All The Ways You Can Cook Kalabasa
You can do more than just simmer kalabasa on the stove. In fact, your dishes might be better off if you didn't just boil it! If you roasted the kalabasa instead of just boiling or steaming chunks in water, you will actually develop more flavor, caramelize the natural sugars, and create a more flavorful dish with roasted kalabasa than steamed ones.
Here's what to do: Remove the seeds and trim the rind of a quarter portion. Cut up the kalabasa into small cubes. Lightly toss in cooking oil, and sprinkle with salt and ground black pepper to taste. Transfer to a baking sheet and roast at a preheated 375 degrees F or 190 degrees C oven for about 15 minutes. Use a toothpick or a knife to pierce the kalabasa chunks to test for tenderness then remove it from the oven. Let cool and toss into your favorite kalabasa dishes or prepare as the recipe instructs.
1 Puree it into a creamy soup.
There's a reason why even fine dining menus will feature a creamy kalabasa soup as a starting course. It's just really delicious and can be universally well-loved! You can make it elegant or fancy at home, too. If you do want to jazz up the presentation of this soup to fine dining status, make a batter and top this simple soup with a deep-fried squash flower. It's not just pretty; it is totally edible and delicious, too.

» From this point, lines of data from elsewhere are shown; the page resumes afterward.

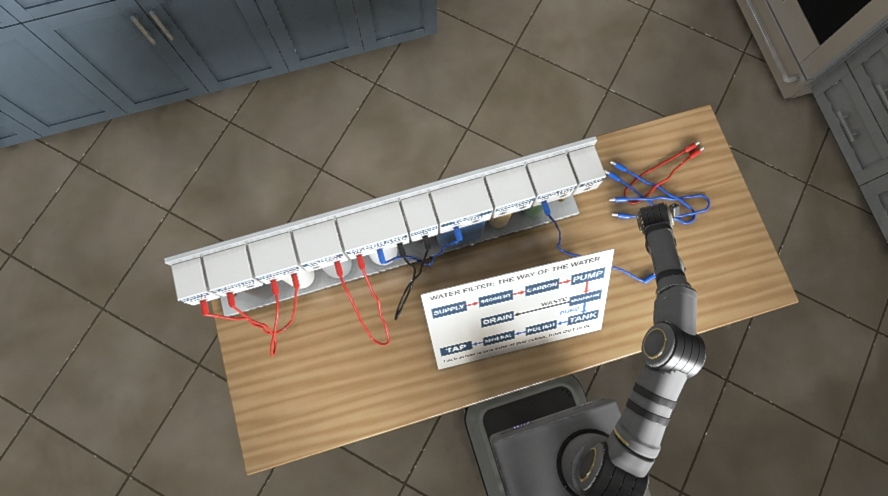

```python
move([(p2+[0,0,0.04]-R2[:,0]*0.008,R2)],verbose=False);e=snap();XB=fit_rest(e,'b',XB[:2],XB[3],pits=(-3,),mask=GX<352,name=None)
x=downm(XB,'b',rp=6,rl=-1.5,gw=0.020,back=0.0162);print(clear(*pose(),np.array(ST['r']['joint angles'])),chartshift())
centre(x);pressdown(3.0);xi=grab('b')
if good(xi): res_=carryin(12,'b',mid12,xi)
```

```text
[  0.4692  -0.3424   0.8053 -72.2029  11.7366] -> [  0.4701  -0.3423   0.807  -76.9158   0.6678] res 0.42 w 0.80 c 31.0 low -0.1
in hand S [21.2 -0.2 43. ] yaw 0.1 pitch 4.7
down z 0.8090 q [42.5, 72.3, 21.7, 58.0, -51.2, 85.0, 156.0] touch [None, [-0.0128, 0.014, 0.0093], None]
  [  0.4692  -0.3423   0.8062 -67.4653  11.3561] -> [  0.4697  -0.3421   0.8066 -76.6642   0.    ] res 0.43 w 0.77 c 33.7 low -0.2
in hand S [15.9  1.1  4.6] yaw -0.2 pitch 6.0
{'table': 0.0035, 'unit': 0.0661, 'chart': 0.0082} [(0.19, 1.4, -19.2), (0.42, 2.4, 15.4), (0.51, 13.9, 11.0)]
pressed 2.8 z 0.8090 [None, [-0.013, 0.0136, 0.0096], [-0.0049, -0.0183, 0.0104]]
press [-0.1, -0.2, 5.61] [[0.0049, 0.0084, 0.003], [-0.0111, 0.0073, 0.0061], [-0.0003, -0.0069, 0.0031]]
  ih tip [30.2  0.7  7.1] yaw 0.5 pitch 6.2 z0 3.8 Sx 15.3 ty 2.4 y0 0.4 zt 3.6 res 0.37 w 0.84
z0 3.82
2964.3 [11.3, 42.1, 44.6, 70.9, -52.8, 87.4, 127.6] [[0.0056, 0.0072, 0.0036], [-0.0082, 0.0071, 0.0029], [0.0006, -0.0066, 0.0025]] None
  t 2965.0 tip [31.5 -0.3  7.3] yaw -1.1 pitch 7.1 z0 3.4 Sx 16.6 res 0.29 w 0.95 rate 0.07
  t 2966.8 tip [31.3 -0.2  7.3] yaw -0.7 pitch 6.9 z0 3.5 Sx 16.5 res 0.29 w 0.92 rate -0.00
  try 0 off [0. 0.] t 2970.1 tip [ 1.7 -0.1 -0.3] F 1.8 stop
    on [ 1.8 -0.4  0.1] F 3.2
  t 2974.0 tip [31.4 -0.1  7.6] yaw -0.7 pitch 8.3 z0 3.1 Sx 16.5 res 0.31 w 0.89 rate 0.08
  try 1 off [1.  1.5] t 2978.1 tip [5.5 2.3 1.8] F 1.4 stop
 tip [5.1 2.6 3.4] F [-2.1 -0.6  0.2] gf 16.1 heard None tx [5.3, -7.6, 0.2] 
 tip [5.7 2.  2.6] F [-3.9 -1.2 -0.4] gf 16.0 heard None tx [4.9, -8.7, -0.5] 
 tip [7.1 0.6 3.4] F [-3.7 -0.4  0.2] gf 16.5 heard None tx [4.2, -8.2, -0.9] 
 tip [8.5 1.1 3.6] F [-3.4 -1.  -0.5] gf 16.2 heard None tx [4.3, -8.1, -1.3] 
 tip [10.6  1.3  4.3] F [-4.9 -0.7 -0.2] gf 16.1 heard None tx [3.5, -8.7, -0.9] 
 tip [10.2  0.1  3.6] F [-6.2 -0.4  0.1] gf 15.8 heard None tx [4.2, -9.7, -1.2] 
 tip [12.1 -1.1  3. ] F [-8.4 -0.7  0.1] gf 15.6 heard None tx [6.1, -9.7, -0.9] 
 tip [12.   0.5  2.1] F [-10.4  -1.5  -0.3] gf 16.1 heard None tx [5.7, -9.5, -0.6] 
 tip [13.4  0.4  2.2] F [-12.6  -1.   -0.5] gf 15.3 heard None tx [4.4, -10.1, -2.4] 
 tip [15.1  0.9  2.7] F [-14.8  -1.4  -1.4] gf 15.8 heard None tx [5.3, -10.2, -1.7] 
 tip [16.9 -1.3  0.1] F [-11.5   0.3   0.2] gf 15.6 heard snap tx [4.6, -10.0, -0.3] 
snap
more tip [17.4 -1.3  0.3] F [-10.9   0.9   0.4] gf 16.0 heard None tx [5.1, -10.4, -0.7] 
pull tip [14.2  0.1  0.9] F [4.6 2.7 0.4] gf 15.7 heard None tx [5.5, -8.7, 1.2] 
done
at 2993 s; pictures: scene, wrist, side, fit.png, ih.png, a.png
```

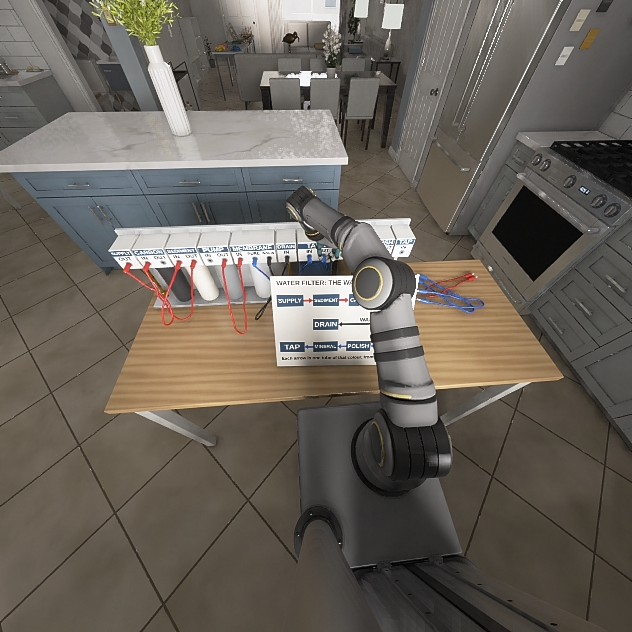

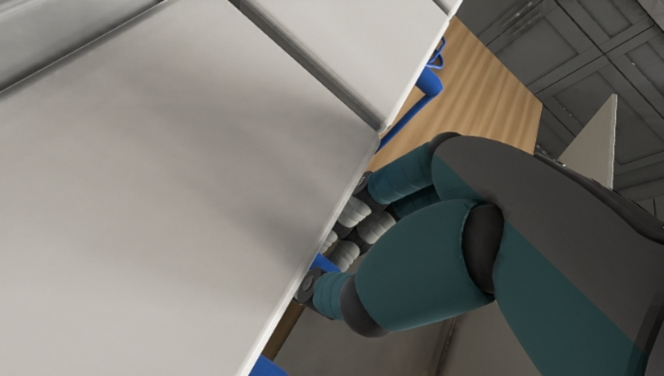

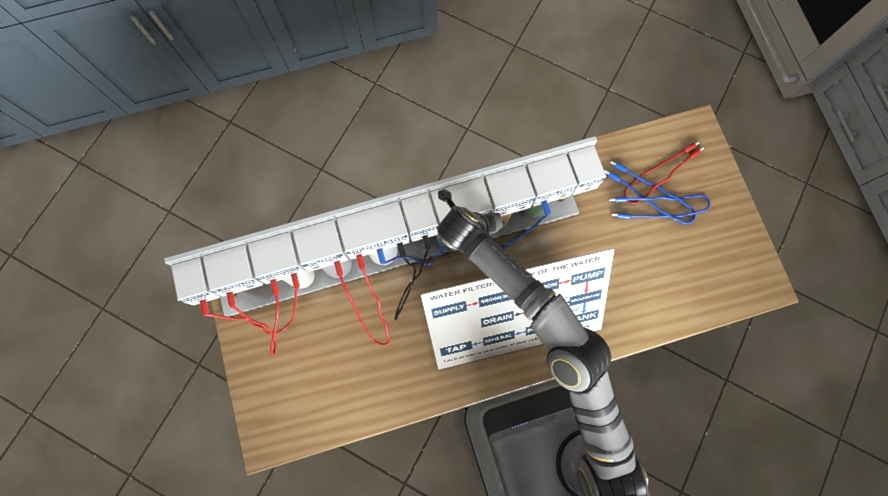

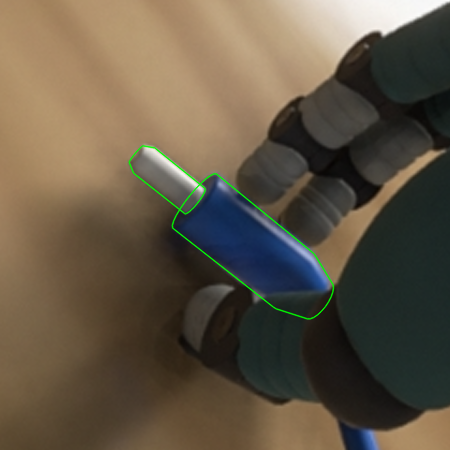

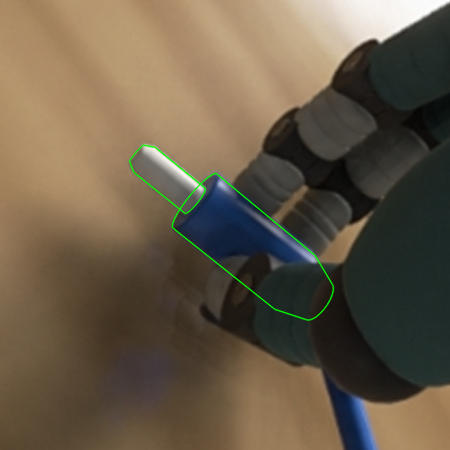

If you roasted the kalabasa, this is just a simple step of mashing or pureeing the chunks into chicken broth and adding a touch of cream to the mix. If not, simply prepare the kalabasa and saute it with onions before adding water or stock and simmer until tender before mashing into a smooth and creamy soup.
2 Mash it.
You can certainly make ginisang or ginataang kalabasa. Why not decide to elevate your dish into a dish that's still delicious but a little different than that everyday dish with just an additional step? Mash the kalabasa instead of leaving it in chunks. This mashed kalabasa recipe with bits of shrimp and malunggay leaves is from Bacolod and it's a fantastic side for any fried dish you may want to serve.
3 Deep fry it.
You can certainly toss it around in a stir fry such as in an Ilocano version of the pinakbet or pakbet recipe. However, the other way of doing this is to slice it up into strips and use it instead of bean sprouts in okoy. This unique way of making okoy gives the veggie fritters a delicious sweetness that's carried over to the carrots and the shrimps that are still present in this version.
4 Add to soup.
The kalabasa isn't just for stir frying. You can also chuck cubes of these into this vegetable and seafood dish from the South. It's a healthy mix of vegetables that are commonly found in many backyards plus a few shrimps from the sea to give it a delicious umami that you can get no where else. You can even skip the seafood and just make it with all vegetables!
5 Make a dip or side.
Who said that all kinds of mash are made with potatoes? This version is made with kalabasa which gives it a signature sweetness to the mash that pairs well with the bacon and the pork chop it's served with. You can also mash it with carrots to make a delicious dip for other vegetable sticks or crackers for a snack that's intriguing with its unique texture.
6 Add it to salad.
When it's been roasted, kalabasa is sweeter than when it started. This makes a delicious addition to salads. It makes it heartier with its chunkiness and it tastes delicious with greens, dried cranberries, and other fruits that are also sweet in their own way.
Tossing these kalabasa chunks with garlic makes it a savory addition to the table that makes a delicious substitute for potatoes for a warm salad that's sure to be satisfying.
7 Add to spaghetti sauce.
Yes, you can be sneaky about it and let the kids be the judge whether it's delicious or not. Carrots as well as kalabasa are masked or finely chopped to mimic the chunkiness of spaghetti sauce.
Count how many ways you can think of to use kalabasa in your cooking and let your imagination be your guide!